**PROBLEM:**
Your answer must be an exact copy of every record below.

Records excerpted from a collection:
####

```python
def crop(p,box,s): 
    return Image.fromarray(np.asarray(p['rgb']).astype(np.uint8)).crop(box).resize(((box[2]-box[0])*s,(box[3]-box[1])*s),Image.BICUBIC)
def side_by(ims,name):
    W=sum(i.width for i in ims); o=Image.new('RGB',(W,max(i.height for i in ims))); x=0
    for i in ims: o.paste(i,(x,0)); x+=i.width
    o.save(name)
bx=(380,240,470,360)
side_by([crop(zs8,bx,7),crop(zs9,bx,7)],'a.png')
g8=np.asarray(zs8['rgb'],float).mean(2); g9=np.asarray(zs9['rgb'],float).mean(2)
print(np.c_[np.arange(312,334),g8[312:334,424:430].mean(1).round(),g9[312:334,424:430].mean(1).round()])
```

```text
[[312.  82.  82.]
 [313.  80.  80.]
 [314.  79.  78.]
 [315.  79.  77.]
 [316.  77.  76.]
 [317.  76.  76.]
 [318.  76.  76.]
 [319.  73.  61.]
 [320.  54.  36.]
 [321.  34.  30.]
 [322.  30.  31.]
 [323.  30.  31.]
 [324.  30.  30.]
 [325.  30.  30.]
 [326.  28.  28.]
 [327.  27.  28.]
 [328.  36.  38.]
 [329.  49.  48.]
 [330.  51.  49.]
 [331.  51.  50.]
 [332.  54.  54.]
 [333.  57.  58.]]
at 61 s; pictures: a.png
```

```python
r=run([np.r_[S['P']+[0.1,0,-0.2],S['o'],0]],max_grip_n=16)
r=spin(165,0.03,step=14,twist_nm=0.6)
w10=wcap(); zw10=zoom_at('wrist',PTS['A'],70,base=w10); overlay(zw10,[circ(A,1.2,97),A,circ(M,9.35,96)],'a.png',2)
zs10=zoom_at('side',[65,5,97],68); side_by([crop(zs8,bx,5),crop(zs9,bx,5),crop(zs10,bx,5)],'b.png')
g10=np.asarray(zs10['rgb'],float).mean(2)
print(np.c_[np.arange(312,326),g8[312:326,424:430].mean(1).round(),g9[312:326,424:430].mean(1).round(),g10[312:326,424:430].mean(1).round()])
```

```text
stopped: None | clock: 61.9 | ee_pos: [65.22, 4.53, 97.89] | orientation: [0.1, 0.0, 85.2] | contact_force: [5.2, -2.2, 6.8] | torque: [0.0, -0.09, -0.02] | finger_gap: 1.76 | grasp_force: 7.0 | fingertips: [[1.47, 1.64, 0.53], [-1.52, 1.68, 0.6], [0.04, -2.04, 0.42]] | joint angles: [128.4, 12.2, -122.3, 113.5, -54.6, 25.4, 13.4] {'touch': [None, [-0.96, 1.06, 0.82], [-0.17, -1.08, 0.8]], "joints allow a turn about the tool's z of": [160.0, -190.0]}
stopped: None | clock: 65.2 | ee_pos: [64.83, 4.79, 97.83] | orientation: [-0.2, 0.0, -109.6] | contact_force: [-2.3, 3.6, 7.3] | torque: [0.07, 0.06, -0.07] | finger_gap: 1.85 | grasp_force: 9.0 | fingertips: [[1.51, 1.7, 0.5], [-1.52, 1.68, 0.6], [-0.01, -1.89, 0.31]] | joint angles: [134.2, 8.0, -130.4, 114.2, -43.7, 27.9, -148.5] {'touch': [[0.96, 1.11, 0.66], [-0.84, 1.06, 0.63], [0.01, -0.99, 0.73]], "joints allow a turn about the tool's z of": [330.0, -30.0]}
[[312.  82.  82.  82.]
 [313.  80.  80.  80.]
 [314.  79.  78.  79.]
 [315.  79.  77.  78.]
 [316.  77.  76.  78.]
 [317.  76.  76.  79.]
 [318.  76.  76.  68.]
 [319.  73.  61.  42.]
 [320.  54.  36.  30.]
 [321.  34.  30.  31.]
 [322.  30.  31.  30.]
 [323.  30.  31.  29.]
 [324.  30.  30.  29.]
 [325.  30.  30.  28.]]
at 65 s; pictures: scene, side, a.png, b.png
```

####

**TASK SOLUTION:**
```python
def crop(p,box,s): 
    return Image.fromarray(np.asarray(p['rgb']).astype(np.uint8)).crop(box).resize(((box[2]-box[0])*s,(box[3]-box[1])*s),Image.BICUBIC)
def side_by(ims,name):
    W=sum(i.width for i in ims); o=Image.new('RGB',(W,max(i.height for i in ims))); x=0
    for i in ims: o.paste(i,(x,0)); x+=i.width
    o.save(name)
bx=(380,240,470,360)
side_by([crop(zs8,bx,7),crop(zs9,bx,7)],'a.png')
g8=np.asarray(zs8['rgb'],float).mean(2); g9=np.asarray(zs9['rgb'],float).mean(2)
print(np.c_[np.arange(312,334),g8[312:334,424:430].mean(1).round(),g9[312:334,424:430].mean(1).round()])
```

```text
[[312.  82.  82.]
 [313.  80.  80.]
 [314.  79.  78.]
 [315.  79.  77.]
 [316.  77.  76.]
 [317.  76.  76.]
 [318.  76.  76.]
 [319.  73.  61.]
 [320.  54.  36.]
 [321.  34.  30.]
 [322.  30.  31.]
 [323.  30.  31.]
 [324.  30.  30.]
 [325.  30.  30.]
 [326.  28.  28.]
 [327.  27.  28.]
 [328.  36.  38.]
 [329.  49.  48.]
 [330.  51.  49.]
 [331.  51.  50.]
 [332.  54.  54.]
 [333.  57.  58.]]
at 61 s; pictures: a.png
```

```python
r=run([np.r_[S['P']+[0.1,0,-0.2],S['o'],0]],max_grip_n=16)
r=spin(165,0.03,step=14,twist_nm=0.6)
w10=wcap(); zw10=zoom_at('wrist',PTS['A'],70,base=w10); overlay(zw10,[circ(A,1.2,97),A,circ(M,9.35,96)],'a.png',2)
zs10=zoom_at('side',[65,5,97],68); side_by([crop(zs8,bx,5),crop(zs9,bx,5),crop(zs10,bx,5)],'b.png')
g10=np.asarray(zs10['rgb'],float).mean(2)
print(np.c_[np.arange(312,326),g8[312:326,424:430].mean(1).round(),g9[312:326,424:430].mean(1).round(),g10[312:326,424:430].mean(1).round()])
```

```text
stopped: None | clock: 61.9 | ee_pos: [65.22, 4.53, 97.89] | orientation: [0.1, 0.0, 85.2] | contact_force: [5.2, -2.2, 6.8] | torque: [0.0, -0.09, -0.02] | finger_gap: 1.76 | grasp_force: 7.0 | fingertips: [[1.47, 1.64, 0.53], [-1.52, 1.68, 0.6], [0.04, -2.04, 0.42]] | joint angles: [128.4, 12.2, -122.3, 113.5, -54.6, 25.4, 13.4] {'touch': [None, [-0.96, 1.06, 0.82], [-0.17, -1.08, 0.8]], "joints allow a turn about the tool's z of": [160.0, -190.0]}
stopped: None | clock: 65.2 | ee_pos: [64.83, 4.79, 97.83] | orientation: [-0.2, 0.0, -109.6] | contact_force: [-2.3, 3.6, 7.3] | torque: [0.07, 0.06, -0.07] | finger_gap: 1.85 | grasp_force: 9.0 | fingertips: [[1.51, 1.7, 0.5], [-1.52, 1.68, 0.6], [-0.01, -1.89, 0.31]] | joint angles: [134.2, 8.0, -130.4, 114.2, -43.7, 27.9, -148.5] {'touch': [[0.96, 1.11, 0.66], [-0.84, 1.06, 0.63], [0.01, -0.99, 0.73]], "joints allow a turn about the tool's z of": [330.0, -30.0]}
[[312.  82.  82.  82.]
 [313.  80.  80.  80.]
 [314.  79.  78.  79.]
 [315.  79.  77.  78.]
 [316.  77.  76.  78.]
 [317.  76.  76.  79.]
 [318.  76.  76.  68.]
 [319.  73.  61.  42.]
 [320.  54.  36.  30.]
 [321.  34.  30.  31.]
 [322.  30.  31.  30.]
 [323.  30.  31.  29.]
 [324.  30.  30.  29.]
 [325.  30.  30.  28.]]
at 65 s; pictures: scene, side, a.png, b.png
```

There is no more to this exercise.